Written by: Bradley Leontsinis
I will never forget the day I first laid eyes on the most impressive animal I have seen in my life. I was guiding a safari on foot in Kafue National Park, Zambia. It was not long before I picked up some unmistakable tracks, which immediately sent a cold shiver down my spine. The people that I was guiding were blissfully unaware that I had just found the largest tracks of any lion I had ever seen!
The bush was deafeningly quiet… too quiet. Only the shrill alarm call of an irate squirrel was cutting through the silence. I held up my hand signalling everyone to stop and stay still. I made a measured choice of backing slowly away with my guests and going back to camp, returning with the vehicle to find the lion calmly lying a short distance from where we stopped. He looked up at us with steel eyes and everyone on the vehicle gasped in awe of this enormous animal. That was the day I met Big John.
Big Johns’ story and subsequent death are very relevant to the hotly debated topic of trophy hunting. While estimates of wild lion populations vary, it is safe to assume the number to be in the region of 20 000. With 7 billion people on the planet and rising, the lion population is in dire straits.
There are several contributing factors to this:
1. Trophy hunting – Targets the best genes in a population. If this superior animal’s genes are not in high enough density in the population, prevented due to its untimely death through hunting, it’s ability to produce offspring with the same impressive traits and necessities to survival is prevented. This paves the way for weaker genes to be more abundant.

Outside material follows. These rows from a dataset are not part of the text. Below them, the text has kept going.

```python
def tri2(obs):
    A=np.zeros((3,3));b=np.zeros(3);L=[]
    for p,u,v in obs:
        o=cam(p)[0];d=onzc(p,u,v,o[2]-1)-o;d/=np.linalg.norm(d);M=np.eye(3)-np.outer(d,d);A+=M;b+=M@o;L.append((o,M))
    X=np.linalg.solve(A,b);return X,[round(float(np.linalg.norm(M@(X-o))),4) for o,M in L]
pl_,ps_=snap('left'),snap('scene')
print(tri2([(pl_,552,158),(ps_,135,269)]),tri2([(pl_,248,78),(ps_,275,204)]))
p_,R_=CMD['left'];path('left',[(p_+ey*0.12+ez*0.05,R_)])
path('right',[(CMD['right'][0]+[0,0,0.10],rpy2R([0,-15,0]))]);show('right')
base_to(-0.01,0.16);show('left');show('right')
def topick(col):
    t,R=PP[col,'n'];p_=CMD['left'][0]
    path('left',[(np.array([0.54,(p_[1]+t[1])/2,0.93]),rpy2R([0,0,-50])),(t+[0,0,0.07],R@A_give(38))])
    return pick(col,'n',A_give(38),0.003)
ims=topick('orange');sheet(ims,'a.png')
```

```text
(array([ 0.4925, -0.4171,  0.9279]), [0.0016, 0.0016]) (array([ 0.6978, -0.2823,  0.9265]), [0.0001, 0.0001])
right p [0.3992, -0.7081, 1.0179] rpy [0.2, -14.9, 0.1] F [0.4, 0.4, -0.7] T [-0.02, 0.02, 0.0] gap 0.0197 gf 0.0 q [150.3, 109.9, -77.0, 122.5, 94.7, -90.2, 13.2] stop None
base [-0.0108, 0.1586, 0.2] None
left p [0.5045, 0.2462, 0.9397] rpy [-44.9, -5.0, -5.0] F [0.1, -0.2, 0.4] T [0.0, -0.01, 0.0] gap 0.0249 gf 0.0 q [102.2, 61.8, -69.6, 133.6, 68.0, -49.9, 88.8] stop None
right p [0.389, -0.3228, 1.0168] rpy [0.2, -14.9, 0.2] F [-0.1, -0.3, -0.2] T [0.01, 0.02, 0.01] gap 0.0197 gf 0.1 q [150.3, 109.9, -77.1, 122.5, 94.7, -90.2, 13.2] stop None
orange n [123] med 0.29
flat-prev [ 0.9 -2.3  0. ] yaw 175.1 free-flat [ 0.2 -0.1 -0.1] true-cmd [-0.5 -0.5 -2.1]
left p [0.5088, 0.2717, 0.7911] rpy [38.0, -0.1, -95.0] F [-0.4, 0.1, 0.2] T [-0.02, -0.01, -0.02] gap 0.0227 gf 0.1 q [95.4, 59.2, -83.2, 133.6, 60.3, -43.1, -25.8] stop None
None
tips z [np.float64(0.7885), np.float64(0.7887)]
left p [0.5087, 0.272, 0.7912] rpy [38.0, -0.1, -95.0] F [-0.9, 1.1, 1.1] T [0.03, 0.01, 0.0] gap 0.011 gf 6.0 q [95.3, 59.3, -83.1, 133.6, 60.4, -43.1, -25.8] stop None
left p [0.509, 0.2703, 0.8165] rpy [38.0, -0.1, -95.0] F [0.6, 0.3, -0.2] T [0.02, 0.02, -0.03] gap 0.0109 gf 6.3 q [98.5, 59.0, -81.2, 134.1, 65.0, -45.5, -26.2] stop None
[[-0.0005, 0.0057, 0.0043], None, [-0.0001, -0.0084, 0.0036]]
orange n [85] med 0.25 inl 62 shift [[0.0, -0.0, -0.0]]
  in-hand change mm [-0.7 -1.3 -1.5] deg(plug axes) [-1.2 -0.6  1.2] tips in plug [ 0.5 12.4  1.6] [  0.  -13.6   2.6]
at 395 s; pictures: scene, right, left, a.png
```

2. Gene flow prevention – Limiting the wild animals ability to prevent inbreeding by placing boundary fences around them on small reserves, prevents the natural flow of genes between different populations. In so doing we are severely weakening the gene pool. On a typical, small, managed reserve in Africa, only one, maybe two prides of lions can exist. Preventing inbreeding in this scenario is costly and difficult.
3. Disease – Feline Immunodeficiency Virus (feline version of HIV), and Tuberculosis result in lions which look more like scrawny flee bags rather than proud kings of the savanna. Fortunately these diseases have not spread to all lion populations but by destroying the strongest genes through we are severely weakening other populations ability to fend off these diseases.
4. Habitat destruction – There is simply not enough space left for wildlife to roam in the way it was designed. This results in countries being forced to contain wildlife in small fenced reserves already described. The reserves are often overloaded beyond their carrying capacities and animals are forced to compete intensely for limited resources.
I go back to my story of Big John. For a single male lion to hold territories against other male coalitions is unusual. Male lions usually join forces to create coalitions of 2 or 3 males, which become formidable opposition as a team. Big John was very large and strong enough to fight off these typical coalitions on his own. This should give some level of appreciation as to how powerful this lion was and equally how important his genes were.
Hunting on Kafue National Park is illegal but this particular reserve does not rely on fences as a boundary but rather a large buffer zone between the reserve and any human settlements. Hunting safari lodges are therefore littered on the reserve boundary. Animals do not recognise invisible barriers and freely walk off the reserve directly onto the hunting lands where they are vulnerable. Even to the point where hunting operators would drag a carcass of a dead antelope from the reserve side, along the ground and across the boundary, leaving a blood trail and baiting predators such as lions and leopards onto their properties where they can freely shoot them.
Hunting quotas are given by authorities to each of the operators which limit the number of animals they can shoot per species but due to a lack of policing are almost impossible to enforce. So it is up to the hunters, guided by good morals, to stick to these quotas.
Big John was different, everyone in the area knew about him and it was agreed amongst all parties to leave him be, for the time being at least.
That is unfortunately not how this story played out. One fateful day we tracked Big Johns footprints directly across the invisible boundary and off of the reserve onto a hunting farm in the buffer area.
That was the last sign anyone ever saw of Big John.
The hunting operators staunchly denied our angry accusations, but all signs pointed to Big John’s fate being sealed by a hunter’s bullet.
Now here is the true tragedy. Following Big John’s death, the two prides which he controlled and protected were without a male and the pride’s were open to infiltration from any male, weak or strong, who did not have to go through the crucial process of natural selection by defeating a pride male or coalition. When new males take over a pride they immediately kill the cubs, which forces the females to come into oestrus again. In this case a pair of young inexperienced males took over the two prides, immediately killing the cubs, which were fathered by Big John. This meant that Big John’s crucially powerful genes were forever eradicated.
This is the reality of trophy hunting. There are many conservation arguments presented, which in principal make sense. The problem is they are null and void if you cannot prevent the type of situation, which occurred with Big John’s death from being a constant reality. Trophy hunters will say that Big John’s life was worth it for the thousands of US dollars pumped into conservation for his death.
Yes, it meant that a single tourist came to the region and spent some money but if Big John was shot with a camera and not a gun, his legacy would be on going, the number of tourists that would spend money in the region, just to come and see him and his subsequent offspring would be exponential compared to that one tourist.